Europeans and Atlantic Coast Indians, to 1700

Europeans and Atlantic Coast Indians, to 1700

Charles I succeeded his father, James I, as king of England in 1625, and with the approval of Charles the Massachusetts Bay Company sponsored a new migration of around a thousand Puritans to the Massachusetts area. Puritan stockholders of the company had changed the company's emphasis from trade to religion, seeing the colony as a refuge from Anglican (Church of England) authorities. The Anglicans were happy to see them go, and the new group arrived in more than a dozen ships at the Boston-Salem area, bringing with them an abundance of tools and other supplies.

Another epidemic of smallpox killed many of the remaining 500 Massachuset Indians, and the new governor of the colony, John Winthrop, saw the epidemic as God "sweeping away" the Indians to make room for his Christian settlers. Some of what was left of Massachuset Indians converted to Christianity, becoming what were called "Praying Indians" and subject to Puritan rules of conduct.

In 1632, Charles granted a charter to his friend, the Catholic aristocrat John Calvert, also known as Lord Baltimore, for a colony that was to become Maryland (as in Mary, the mother of God). The colony was intended as a refuge for English Catholics, who, like the Puritans, felt harried by Anglican bishops. Calvert was tolerant and planned to leave Maryland open to any Christian, and Charles agreed not to levy taxes against the Maryland colonists except for a fifth of the gold or silver that he hoped might be found in the colony.

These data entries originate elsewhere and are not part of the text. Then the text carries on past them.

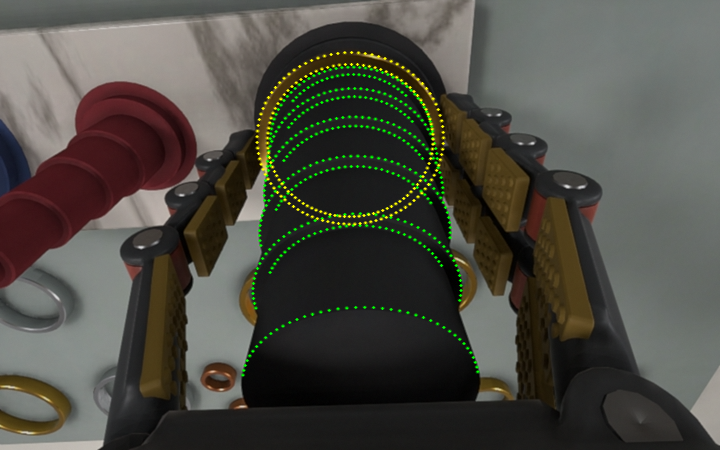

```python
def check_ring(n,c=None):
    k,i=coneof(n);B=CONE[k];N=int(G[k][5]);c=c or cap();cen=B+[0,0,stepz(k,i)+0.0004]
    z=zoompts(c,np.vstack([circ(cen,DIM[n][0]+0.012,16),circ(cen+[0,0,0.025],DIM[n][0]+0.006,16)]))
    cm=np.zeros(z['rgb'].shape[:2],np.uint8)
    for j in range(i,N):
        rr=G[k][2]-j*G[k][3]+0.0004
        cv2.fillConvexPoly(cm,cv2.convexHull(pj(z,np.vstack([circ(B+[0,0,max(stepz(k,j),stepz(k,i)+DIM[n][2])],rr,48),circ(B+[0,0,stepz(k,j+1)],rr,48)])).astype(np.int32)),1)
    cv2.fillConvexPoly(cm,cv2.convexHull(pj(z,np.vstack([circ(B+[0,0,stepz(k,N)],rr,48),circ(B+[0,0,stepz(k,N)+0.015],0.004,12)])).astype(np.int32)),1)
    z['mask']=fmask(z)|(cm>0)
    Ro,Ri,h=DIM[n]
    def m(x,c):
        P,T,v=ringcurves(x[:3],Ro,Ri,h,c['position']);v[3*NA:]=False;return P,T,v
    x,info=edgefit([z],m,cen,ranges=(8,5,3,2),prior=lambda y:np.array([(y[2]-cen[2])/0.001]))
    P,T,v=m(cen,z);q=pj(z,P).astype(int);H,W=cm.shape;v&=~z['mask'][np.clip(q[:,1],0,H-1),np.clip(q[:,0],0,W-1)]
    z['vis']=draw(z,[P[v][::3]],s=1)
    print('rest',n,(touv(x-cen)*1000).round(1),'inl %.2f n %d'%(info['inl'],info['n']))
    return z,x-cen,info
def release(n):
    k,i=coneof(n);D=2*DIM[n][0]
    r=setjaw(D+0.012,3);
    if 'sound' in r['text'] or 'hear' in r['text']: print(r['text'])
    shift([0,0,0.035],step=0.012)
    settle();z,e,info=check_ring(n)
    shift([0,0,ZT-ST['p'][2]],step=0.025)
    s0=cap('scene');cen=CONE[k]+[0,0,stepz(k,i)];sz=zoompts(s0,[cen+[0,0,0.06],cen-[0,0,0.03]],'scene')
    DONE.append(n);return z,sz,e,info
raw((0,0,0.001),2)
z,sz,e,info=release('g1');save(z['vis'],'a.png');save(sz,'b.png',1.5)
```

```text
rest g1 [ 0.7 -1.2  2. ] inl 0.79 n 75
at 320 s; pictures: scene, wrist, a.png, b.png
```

The tolerance planned for Maryland was rejected by Puritan leaders in Massachusetts. They saw tolerance as compromise with God's will. They had fled from the tradition of uniformity in worship demanded by the Church of England and they attempted to maintain a unity of belief among themselves. This put the Puritan colony at odds with Roger Williams, who had arrived there in 1631. Williams had been educated in England at Cambridge, and in the Massachusetts Bay Colony he became a teacher at a Puritan church and incurred the wrath of authorities by advocating a separation of church and state, holding that the state should have no jurisdiction over one's conscience. In 1635, the colony tried Williams and sentenced him to banishment. With four colleagues, Williams established a new colony at Providence, which he declared to be "a shelter for persons distressed for conscience."

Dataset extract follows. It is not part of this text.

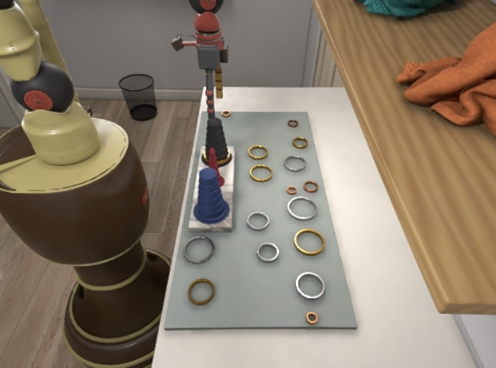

Soon the Puritans of Massachusetts faced contention of a more violent nature. The colony went to war against the Pequot and other neighboring Indians. The Pequot had also suffered decimation from disease – about 2,500 remaining in the Massachusetts area. The colonists had pushed into the lands of the Pequot and had tried to impose their rule on them, and there was retaliation. In what became known as the Pequot War, fought in 1634-38, the Puritans emerged victorious. They executed captured Pequot warriors, sold other Pequot as slaves, to be sent to the Caribbean, and some Pequot women and children became servants to Puritan families. About half of the Pequot survived the war, and those who remained in the Massachusetts area scattered, some of them finding refuge with other peoples, such as the Narraganset.